8. MILOSEVIC AS DICTATOR. The June 28, 2001 amended indictment of
Milosevic notes that he was "elected" president of Serbia on May 8,
1989, was elected again "in multi-party elections" held in December
1990, was "reelected" in December 1992, was "elected president of the
Federal Republic of Yugoslavia" on July 15, 1997, and was defeated and
ousted from power in an election in September 2000. But as Milosevic is
on the U.S. hit list, he is referred to repeatedly in the media as a
"dictator," a word they were extremely reluctant to apply to Suharto
during his 32 years as a prized U.S. client. The designation of
dictator created a problem for the media because they also found, and
continue to find, the Serb populace guilty as "willing executioners"
who were properly punished by bombing and who need to acknowledge their
guilt. How a people suffering under a dictatorship and
dictator-controlled media could be guilty of crimes committed elsewhere
is unexplained, but in the U.S. mainstream media the contradiction
remains unchallenged.



9. THE DICTATOR AS RESPONSIBLE KILLER. In Manufacturing Consent Chomsky
and I showed how in the case of the murder of Jerzy Popieuszko in
communist Poland the media repeatedly sought to prove that the leaders
of Poland knew about and were responsible for the killing, whereas in
cases where our own leaders or clients are involved, the media are not
interested in high level knowledge and responsibility.
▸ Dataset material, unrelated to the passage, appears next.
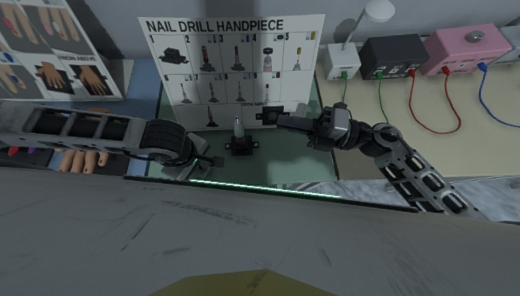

It was therefore
a foregone conclusion that the media would jump on every claim that
Milosevic was behind the deaths in the Balkan wars, and as the Tribunal
has to confront the need for such proof to convict the demon, the media
are working this terrain with vigor. Some of the alleged new evidence
is clearly being leaked from the Tribunal itself (e.g., Bob Graham and
Tom Walker, "Milosevic Ordered Hiding of Bodies," Sunday Times
[London], July 8, 2001), a form of propaganda once again revealing that
it is not a judicial body but a political instrument. This evidence,
which cites the very words used by the dictator in Belgrade in March
1999 instructing his subordinates to commit crimes ("all civilians
killed in Kosovo have to be moved to places where they will not be
discovered," in ibid.), has the odor of NATO-bloc disinformation and
should be treated with the utmost scepticism. And we may be sure the
media will never ask why, with this instruction, "45 bodies" were left
on the ground in Racak for the convenience of William Walker and other
NATO propagandists.



Concluding Note

The U.S. propaganda system is at the peak of its powers in the early
years of the 21st century, riding the wave of capitalism's triumph,
U.S. global hegemony, and the confidence and effective service of the
increasingly concentrated and commercialized mainstream media. It is a
model propaganda system, its slippages and imperfections adding to its
power, given its assured service in times of need. And as described
above, in such times its ability to ignore inconvenient facts, swallow
disinformation, and work the public over with propaganda can easily
compete with--even surpass--anything found in totalitarian systems.